As I write this, I am in Amiens.

And this is the second time, this month,

that I have seen:

The American.

 

The first occasion was in the town square of Lille. He was sputtering about some unknown words. Really: just jibberish, in English. He does not speak French. He would approach some people in the square, ask them for something, and when they didn’t respond or understand, he would instantly walk away.

He dresses with garish colours, and carries only a small pink back-pack, with a goofy-looking smiley face printed on its front. His clothes are worn and the colours, faded.

In Lille, the man was loud. I picked up only some of what he was calling; something about how nobody listens to him, or understands them. He was practically screaming these things, but in such a manner that it was hard to distinguish between the words. They were not slurred; I’m certain he was not drunk. But, I think from his speech, he just did not want to be understood.

Today I am in Amiens. I’ve cycled here – it took me days worth of travel. Sleeping in a tent, buying from Lidl, rationing my food and taking as much as I could in my hefty backpack.

This guy? I’m certain he has no money. And I’m even more certain no one would ever pick him up for hitch-hiking.

And yet, here he is in Amiens – I saw him today.

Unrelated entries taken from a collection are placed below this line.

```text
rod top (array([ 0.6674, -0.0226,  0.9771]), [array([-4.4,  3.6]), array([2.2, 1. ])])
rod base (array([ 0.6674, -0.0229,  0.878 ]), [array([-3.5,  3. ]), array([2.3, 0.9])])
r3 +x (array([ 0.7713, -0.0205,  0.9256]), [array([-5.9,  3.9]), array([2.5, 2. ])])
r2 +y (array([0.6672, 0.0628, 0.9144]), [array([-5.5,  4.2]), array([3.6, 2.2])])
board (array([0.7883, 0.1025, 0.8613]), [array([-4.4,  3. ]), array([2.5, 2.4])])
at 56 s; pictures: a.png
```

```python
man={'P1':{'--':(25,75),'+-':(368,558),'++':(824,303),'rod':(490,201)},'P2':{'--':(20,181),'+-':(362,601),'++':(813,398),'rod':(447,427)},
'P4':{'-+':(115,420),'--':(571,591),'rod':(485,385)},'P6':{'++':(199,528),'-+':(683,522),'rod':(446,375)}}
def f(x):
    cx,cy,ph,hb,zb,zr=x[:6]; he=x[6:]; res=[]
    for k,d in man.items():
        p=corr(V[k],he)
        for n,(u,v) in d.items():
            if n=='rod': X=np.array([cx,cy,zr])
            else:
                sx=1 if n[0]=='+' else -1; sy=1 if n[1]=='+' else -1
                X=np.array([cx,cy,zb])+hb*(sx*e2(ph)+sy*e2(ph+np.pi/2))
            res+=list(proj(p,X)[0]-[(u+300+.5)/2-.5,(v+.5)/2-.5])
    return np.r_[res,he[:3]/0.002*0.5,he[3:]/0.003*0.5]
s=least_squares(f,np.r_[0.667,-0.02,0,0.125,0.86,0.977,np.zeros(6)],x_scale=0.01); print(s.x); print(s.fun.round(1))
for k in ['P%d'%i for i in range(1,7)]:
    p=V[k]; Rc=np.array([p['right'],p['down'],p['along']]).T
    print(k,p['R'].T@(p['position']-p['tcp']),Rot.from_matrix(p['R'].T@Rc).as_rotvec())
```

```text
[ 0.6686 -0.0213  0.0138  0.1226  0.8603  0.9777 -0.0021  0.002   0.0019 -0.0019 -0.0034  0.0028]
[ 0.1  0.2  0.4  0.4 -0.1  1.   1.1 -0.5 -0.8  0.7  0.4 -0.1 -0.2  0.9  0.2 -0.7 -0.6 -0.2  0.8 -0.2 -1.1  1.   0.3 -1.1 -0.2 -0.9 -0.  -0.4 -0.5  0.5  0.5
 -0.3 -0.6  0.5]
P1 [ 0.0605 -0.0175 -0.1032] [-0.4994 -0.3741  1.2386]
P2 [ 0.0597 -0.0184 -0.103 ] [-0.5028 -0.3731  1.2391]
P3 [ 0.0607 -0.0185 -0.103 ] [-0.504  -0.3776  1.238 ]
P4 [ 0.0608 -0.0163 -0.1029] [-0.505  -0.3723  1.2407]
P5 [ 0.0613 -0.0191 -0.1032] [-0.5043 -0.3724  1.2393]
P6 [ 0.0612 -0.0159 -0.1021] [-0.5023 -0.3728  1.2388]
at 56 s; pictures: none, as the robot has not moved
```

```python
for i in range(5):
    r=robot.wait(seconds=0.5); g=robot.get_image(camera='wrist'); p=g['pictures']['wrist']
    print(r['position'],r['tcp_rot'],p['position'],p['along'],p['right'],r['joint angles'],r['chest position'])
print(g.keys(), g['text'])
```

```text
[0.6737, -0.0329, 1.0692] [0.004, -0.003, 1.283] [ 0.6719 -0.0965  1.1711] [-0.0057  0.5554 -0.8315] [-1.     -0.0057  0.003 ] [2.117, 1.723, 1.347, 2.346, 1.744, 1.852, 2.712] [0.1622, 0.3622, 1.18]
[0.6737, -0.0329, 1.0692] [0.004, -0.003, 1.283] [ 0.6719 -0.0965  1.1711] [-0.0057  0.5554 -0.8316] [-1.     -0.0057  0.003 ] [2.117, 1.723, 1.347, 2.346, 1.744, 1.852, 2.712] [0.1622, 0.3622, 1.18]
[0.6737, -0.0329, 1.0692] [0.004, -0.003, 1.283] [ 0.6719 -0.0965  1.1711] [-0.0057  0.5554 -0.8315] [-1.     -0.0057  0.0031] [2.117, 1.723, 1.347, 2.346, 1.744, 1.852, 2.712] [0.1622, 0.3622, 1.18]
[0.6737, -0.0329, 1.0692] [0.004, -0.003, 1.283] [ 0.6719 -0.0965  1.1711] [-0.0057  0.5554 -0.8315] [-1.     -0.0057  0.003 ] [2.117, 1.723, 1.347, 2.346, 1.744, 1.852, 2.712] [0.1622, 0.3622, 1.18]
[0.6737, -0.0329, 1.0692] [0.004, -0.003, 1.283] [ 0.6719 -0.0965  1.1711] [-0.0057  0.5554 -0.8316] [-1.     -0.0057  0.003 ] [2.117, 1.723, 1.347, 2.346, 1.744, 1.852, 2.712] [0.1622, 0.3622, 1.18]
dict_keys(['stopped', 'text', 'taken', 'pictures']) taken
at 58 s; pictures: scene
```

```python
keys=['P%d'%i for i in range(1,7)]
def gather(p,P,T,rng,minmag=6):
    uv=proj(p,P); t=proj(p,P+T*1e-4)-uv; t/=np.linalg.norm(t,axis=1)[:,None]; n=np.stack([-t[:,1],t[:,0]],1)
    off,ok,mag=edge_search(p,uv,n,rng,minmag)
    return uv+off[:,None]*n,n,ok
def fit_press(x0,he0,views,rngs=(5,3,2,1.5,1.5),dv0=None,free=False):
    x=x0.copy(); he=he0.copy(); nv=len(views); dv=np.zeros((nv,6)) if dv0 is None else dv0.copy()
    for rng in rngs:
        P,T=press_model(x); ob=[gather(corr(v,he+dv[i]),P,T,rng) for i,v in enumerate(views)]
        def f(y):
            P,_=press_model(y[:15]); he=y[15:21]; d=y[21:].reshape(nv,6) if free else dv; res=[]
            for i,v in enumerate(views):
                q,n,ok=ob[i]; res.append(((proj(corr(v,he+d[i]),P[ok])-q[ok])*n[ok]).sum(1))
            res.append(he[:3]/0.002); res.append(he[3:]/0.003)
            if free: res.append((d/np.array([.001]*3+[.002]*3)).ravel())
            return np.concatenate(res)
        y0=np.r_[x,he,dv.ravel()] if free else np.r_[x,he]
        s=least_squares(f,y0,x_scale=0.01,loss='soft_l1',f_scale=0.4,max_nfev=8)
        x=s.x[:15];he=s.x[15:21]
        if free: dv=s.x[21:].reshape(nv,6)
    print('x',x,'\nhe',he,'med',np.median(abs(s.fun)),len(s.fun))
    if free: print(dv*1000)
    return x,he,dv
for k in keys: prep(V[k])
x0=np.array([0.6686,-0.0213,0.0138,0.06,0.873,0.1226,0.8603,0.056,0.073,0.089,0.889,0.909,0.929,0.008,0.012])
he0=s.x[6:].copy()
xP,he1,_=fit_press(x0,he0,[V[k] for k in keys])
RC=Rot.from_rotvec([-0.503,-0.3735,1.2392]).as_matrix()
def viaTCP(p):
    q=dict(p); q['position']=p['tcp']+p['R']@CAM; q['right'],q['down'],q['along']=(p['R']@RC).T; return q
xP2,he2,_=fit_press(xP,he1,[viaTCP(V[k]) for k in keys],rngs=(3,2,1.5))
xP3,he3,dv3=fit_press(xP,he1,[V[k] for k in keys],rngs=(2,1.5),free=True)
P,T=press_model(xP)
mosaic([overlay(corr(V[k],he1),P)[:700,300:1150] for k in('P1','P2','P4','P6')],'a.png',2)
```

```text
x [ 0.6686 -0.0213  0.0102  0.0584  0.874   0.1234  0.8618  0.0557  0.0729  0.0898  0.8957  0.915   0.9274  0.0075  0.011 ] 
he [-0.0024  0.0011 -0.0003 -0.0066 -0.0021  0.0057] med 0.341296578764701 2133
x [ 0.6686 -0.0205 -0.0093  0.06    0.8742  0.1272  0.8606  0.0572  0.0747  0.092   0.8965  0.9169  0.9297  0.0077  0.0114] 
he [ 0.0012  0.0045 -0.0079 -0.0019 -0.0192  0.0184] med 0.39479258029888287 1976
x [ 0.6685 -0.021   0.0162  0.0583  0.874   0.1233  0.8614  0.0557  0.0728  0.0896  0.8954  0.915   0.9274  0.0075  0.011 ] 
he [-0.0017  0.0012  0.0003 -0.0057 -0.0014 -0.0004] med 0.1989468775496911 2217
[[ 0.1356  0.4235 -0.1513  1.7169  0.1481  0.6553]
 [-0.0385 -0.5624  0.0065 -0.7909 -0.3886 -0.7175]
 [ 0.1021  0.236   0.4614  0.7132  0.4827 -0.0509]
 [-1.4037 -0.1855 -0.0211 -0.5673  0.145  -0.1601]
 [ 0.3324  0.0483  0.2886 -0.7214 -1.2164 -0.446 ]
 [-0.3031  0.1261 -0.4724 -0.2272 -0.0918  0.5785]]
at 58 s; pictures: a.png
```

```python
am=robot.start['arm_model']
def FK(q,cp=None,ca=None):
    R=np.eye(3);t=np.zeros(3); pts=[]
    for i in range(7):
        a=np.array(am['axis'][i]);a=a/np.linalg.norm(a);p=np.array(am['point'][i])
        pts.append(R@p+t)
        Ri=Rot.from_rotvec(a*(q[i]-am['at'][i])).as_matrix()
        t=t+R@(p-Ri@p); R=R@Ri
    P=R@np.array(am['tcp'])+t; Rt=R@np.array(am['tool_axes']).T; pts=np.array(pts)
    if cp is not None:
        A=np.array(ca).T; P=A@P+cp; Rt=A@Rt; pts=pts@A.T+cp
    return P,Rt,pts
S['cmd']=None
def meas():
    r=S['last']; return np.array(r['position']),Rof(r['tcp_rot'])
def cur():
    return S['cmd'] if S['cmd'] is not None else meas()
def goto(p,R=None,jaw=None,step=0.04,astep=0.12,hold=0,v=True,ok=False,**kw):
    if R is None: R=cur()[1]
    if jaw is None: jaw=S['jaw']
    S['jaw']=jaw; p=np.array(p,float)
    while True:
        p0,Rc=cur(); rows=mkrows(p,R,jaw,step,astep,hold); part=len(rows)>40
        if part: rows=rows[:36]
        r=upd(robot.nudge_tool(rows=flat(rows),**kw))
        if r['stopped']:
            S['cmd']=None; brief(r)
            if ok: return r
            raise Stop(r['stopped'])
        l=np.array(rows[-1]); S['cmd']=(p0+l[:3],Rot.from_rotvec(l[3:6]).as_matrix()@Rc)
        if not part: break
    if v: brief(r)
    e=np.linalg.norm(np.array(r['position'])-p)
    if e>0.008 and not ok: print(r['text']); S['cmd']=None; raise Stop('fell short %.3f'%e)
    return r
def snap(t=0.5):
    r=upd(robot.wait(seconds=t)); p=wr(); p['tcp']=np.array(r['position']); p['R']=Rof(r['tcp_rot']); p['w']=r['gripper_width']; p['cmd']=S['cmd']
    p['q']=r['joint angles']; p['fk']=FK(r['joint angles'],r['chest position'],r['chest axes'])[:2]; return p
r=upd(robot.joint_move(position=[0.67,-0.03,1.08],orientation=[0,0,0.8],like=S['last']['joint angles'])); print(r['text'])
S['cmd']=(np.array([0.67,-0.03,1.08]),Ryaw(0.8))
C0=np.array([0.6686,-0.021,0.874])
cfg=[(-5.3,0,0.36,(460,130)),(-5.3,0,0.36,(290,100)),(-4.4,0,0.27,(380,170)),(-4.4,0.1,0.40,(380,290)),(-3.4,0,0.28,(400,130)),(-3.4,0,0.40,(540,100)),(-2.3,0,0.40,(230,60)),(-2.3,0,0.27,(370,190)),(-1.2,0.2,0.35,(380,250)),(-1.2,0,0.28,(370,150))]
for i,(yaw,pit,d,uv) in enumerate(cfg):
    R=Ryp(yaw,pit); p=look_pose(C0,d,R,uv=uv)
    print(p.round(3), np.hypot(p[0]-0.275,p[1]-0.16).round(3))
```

He was walking through one of the main streets, still talking – as if he hadn’t stopped since Lille. This time, however, he was mumbling only to himself. I recall noticing his accent in Lille, which is when I decided he must be American. Here, I almost doubted my estimation, since I walked up close behind him and still couldn’t understand him.

He was stopping at every bin and searching inside for food – but no luck, so he headed into a McDonald’s. I followed him in, and didn’t catch his words – but the barista at McCafé was in the middle of replying in English: ‘I can’t… But I can give you coffee, maybe…’, she said hesitantly. But he turned without a word and left, catching my eye briefly as he passed me.

I knew him. ‘The American’. But in Lille, I’d seen him from my favourite place – a patch of grass behind some low bushes; I was hard to notice. This, just now, was his first time seeing me. He said nothing and kept walking. I stayed inside and set up my computer at the restaurant.

 

The man, to me, is incomprehensible. What on Earth is he doing in Northern France? Speaking exclusively English? I can tell he has been outside for a long time. I can tell, from where I’ve seen him, he must be a traveller. I feel safe declaring him as mad, but I’m not truly sure of that. Has he always muttered and begged like that? Did he live that way before travelling?

I called out to him, ‘American!’ when I first saw him here, but he didn’t hear me – which was probably for the best. When I got up close and heard his mumbling, and spotted him begging, I figured it was best for now if I kept quiet. I almost regret it; maybe he just wants a conversation? I felt sure at the time he would only ask me for money.

Seeing him for the second time is bizarre, the chances of a second encounter seem almost non-existent. I expect to be in Amiens for one more day, then I’ll cycle on towards Paris, where I expect to remain for a few weeks.

Another encounter with him might as well be impossible. Therefore, if chance does bring me to him again, I vow that we will speak. Yet I know with good certainty now that this will never happen. No, I think we will never meet again, and he will always remain an enigma.

The American. A broke, and broken, traveller. A small bag, friendly clothes and not so friendly a tongue. Reliant on English and, not generosity – but guilt. Goodbye, American. I hope I will never again see you on the street. I hope, even more, I will never see you, in the mirror.